We can implement an error handler to throw an \ErrorException that was introduced for this very purpose.
set_error_handler(function ($severity, $message, $file, $line) {
if (!(error_reporting() & $severity)) {//bitwise comparison
// php isnt reporting this error so do nothing.
return;
}
throw new \ErrorException($message, 0, $severity, $file, $line);
});
Instead of seeing a fatal side effect, you just see the notice/warning as an error instead. Nice!
Edge cases.
Let’s cover some additional situations that might pop up.
Deprecation notices.
Deprecations from 3rd party libraries can not be fixed quickly without refactoring or library upgrade in a separate PR and can leave devs in a position where notices are ruining their lives.

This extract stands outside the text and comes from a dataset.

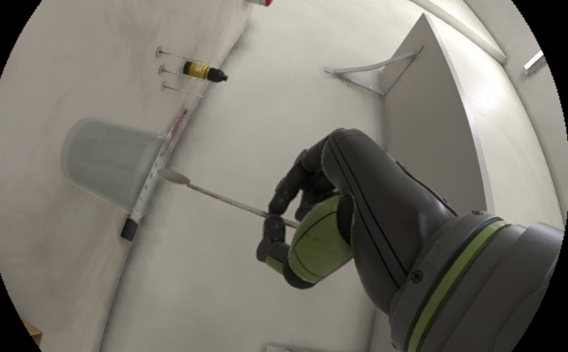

So you might want to specifically handle these in your “4th rule” implementation.
if ($severity == E_DEPRECATED || $severity == E_USER_DEPRECATED) { /*silently log this away*/ }
You could just disable reporting of deprecation notices, but we want to know about these and address them at some point.
Alfred needs to use complex libraries. 🤹
Let’s say your top-level try-catch needs to translate your client messages into other languages, use a logger library, or for some reason have to use some big process that could crash while creating a response 🤣.

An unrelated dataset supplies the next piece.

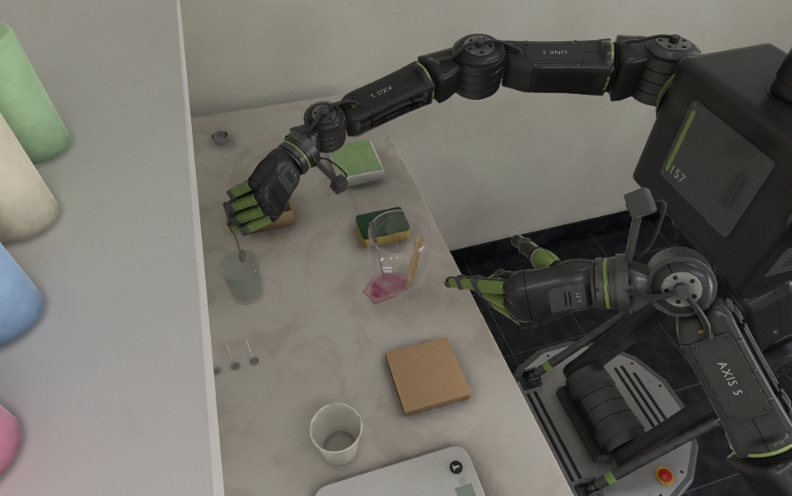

If the top-level exception handler needs complex libraries then you must have🥁…. 2, yes 2, top-level exceptions handlers 🧛♂️ ah ah ah.
Have your main handler inside your application and then an extra try-catch outside the entire application that avoids the use of any dependencies like so:
//index.php
try {
$app->run(); //move Alfred🤵 in here
} catch (\Throwable $e) {
//respond without any dependencies
header('HTTP/1.1 500 Internal Server Error');
http_response_code(500);
echo json_encode(
[
'error' => [
'status' => 'internal_server_error',
'message' => 'An unexpected internal server error has occurred.'
]
]
);
}
If you can’t move Alfred inside the application you can just nest the try catches, I’d move things around for readability even if it’s just renaming your old index.php and include it in a new one.
//new index.php
try {
require_once 'run_app.php';//old index.php with Alfred.
} catch {
//respond without any dependencies...
}
Too many exception types.
A friend of mine told me of an issues he faces where people keep creating new exceptions instead of using existing ones, so I thought I’d address this quickly. You should discuss this and introduce Alfred to your team so everyone knows what’s going on.
This isn’t really a problem when everyone meets Alfred.
As soon as I go to the handler and map my new exception type to a response I’ll see right away, oh… there is already an exception for this scenario. Cool. deletes new exception and uses old one
Wrap up.
This explanation might be excessive and seem like common sense to some but, I feel people must have some misconceptions of how simple exceptions handling can be once you make your own exceptions for your own purposes.
If you read all of this, thank you I hope you got some value out of it.